W miarę dalszego dochodzenia w sprawie Facebooka, trwają doniesienia, że gigant sieci społecznościowej rzekomo dał serwisowi Spotify i Netflix dostęp do prywatnych wiadomości użytkowników.
W czasie dochodzenia przeprowadzonego w New York Times ukazały się setki stron dokumentów pokazujących dokładnie, w jaki sposób Facebook dzieli się informacjami użytkowników i jak dane osobowe stały się najbardziej cenionym towarem w erze cyfrowej.

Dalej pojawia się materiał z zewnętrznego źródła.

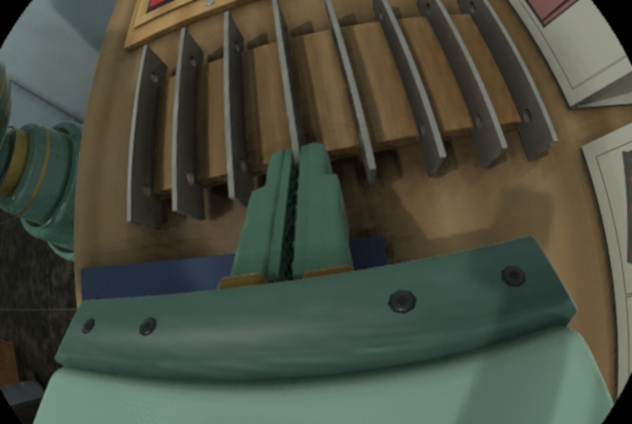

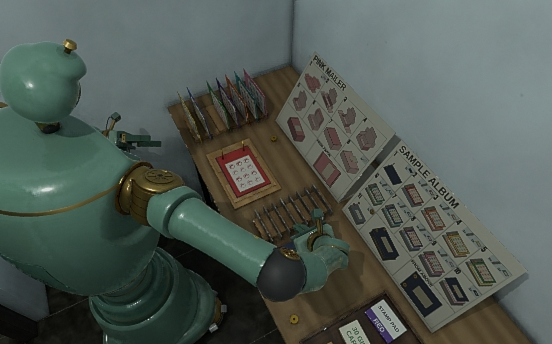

Wg raportu Facebook umożliwił wyszukiwarce Bing Microsoftu przeglądanie nazwisk praktycznie wszystkich znajomych użytkowników Facebooka bez zgody i dał Netflix oraz Spotify możliwość czytania prywatnych wiadomości użytkowników Facebooka.

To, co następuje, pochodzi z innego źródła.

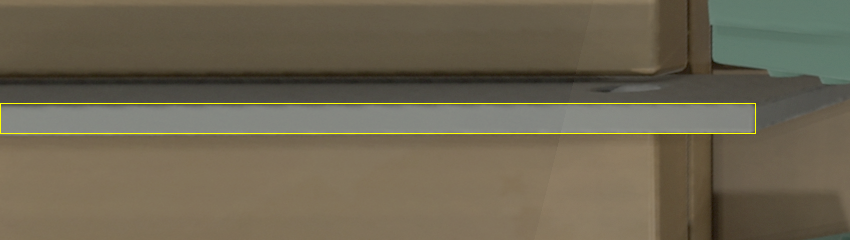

Facebook zezwalał także na wyświetlanie wszystkich uczestników wątku – przywilejje , które wydawają się wykraczać poza to, co firmy potrzebowały do integracji z Facebookiem.
Spotify mógł podobno wyświetlać wiadomości ponad 70 milionów użytkowników każdego miesiąca.
Rzecznicy prasowi Spotify i Netflix powiedzieli, że firmy te nie były świadome szerokich uprawnień, które Facebook im przyznał.
Pozostaje zadać sobie pytanie? Może warto jednak zostać przy płytach kompaktowych i winylach?